How 'bout you help me and my fellow gf's DOS this Facebook sight as a honeymoon gift, and then I'll give you my real pictures so you can see through the fat if I'm a keeper that is cheaper? Just go to Mozilla Foundation's website and download the new Firefox add-on LOIC to point at server IP ( si si duh tu tu oh duh wu fi tree duh wu ni ( aka 66.220.153.19 ).
-Anonymous
PS, I'm not a nigger.
So Facebook has become self-referential now?
Sorry, 90% of the people I add as friends I do so because I've met them IRL. How are you going to predict that?

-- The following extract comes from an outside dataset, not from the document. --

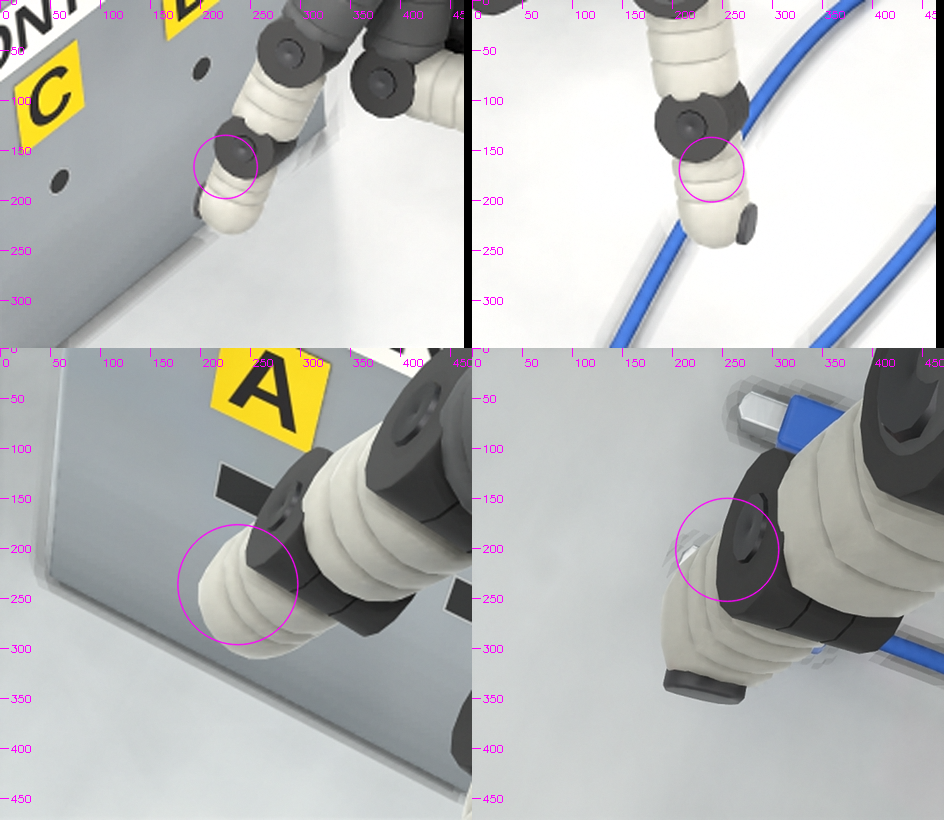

But, apparently, I'm in the minority and too many people have begun to consider the people they add on Facebook to be their friends instead of the other way around. Am I getting old, or is the world getting stranger?
Assorted stuff I do sometimes: Lemuria.org
And so do researchers. It shows how much gray matter is being devoted to social networking that could be spent on better things. That's because the social networking problems are easy. Curing cancer is, you know, hard work.
Can someone actually find anywhere in the article where it states exactly what it means by "tell in advance half of the new contacts"? Does this mean they literally pin-pointed the exact person 50% of the time ahead of time? Because that sounds like a heap of bullshit. If it just means it predicts some aspects of the next person you will friend/be friended by, then I would find it much easier to believe yet much less impressive.
The most recently added individual on my FB friends list is an illegitimate third cousin that no one in the family knew about. He took his step-father's surname. While he does, in one sense, fall within their "six degrees" model, I doubt that any algorithm could have discovered him. There were certainly no clues on Facebook.
That's amazing! I predict that if you flip that coin, it's going to be heads!
Would have to be real friends for this to reliably work, wouldn't it?
Why wait until someone pisses you off...?
It is easy to predict my next Facebook friend: nobody! I have an account, but the fact that I have not logged in for a year or so is probably enough of a clue that I really couldn't care less about it. Perhaps the real challenge is predicting how long the next friend request will sit unacknowledged in my queue before my never-to-be-friend gives up.
We tend to meet people through other people. Therefore, friends-of-friends are the most likely new friends. Duh?